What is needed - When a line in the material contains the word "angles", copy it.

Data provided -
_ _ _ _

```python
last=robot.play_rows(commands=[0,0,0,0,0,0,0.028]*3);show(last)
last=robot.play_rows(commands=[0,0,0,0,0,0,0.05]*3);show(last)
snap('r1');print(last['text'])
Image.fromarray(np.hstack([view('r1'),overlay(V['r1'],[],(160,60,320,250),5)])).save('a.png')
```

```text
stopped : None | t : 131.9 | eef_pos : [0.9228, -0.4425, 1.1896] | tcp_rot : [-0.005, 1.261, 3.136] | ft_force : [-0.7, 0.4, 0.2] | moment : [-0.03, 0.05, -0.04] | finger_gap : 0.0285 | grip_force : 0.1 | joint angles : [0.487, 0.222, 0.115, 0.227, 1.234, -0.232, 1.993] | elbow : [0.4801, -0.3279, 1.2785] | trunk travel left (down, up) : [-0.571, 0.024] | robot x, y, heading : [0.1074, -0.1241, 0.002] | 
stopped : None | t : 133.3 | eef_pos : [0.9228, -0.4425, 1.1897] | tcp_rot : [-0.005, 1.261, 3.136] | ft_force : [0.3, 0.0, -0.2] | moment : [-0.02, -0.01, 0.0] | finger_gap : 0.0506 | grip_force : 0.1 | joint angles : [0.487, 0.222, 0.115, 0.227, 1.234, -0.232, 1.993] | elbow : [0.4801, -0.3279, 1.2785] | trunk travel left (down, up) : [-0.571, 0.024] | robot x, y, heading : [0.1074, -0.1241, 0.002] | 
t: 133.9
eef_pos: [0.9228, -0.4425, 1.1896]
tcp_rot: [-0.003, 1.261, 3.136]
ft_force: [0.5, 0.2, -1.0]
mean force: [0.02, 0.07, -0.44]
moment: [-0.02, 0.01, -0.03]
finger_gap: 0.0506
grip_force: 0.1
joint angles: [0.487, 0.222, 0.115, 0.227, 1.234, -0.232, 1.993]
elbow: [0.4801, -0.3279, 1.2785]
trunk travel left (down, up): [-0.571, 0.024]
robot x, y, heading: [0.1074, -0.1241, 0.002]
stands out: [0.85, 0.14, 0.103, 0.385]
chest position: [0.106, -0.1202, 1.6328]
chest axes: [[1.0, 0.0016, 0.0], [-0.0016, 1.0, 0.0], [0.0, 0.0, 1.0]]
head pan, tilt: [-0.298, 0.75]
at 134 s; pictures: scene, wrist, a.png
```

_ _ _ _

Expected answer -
stopped : None | t : 131.9 | eef_pos : [0.9228, -0.4425, 1.1896] | tcp_rot : [-0.005, 1.261, 3.136] | ft_force : [-0.7, 0.4, 0.2] | moment : [-0.03, 0.05, -0.04] | finger_gap : 0.0285 | grip_force : 0.1 | joint angles : [0.487, 0.222, 0.115, 0.227, 1.234, -0.232, 1.993] | elbow : [0.4801, -0.3279, 1.2785] | trunk travel left (down, up) : [-0.571, 0.024] | robot x, y, heading : [0.1074, -0.1241, 0.002] | 
stopped : None | t : 133.3 | eef_pos : [0.9228, -0.4425, 1.1897] | tcp_rot : [-0.005, 1.261, 3.136] | ft_force : [0.3, 0.0, -0.2] | moment : [-0.02, -0.01, 0.0] | finger_gap : 0.0506 | grip_force : 0.1 | joint angles : [0.487, 0.222, 0.115, 0.227, 1.234, -0.232, 1.993] | elbow : [0.4801, -0.3279, 1.2785] | trunk travel left (down, up) : [-0.571, 0.024] | robot x, y, heading : [0.1074, -0.1241, 0.002] | 
joint angles: [0.487, 0.222, 0.115, 0.227, 1.234, -0.232, 1.993]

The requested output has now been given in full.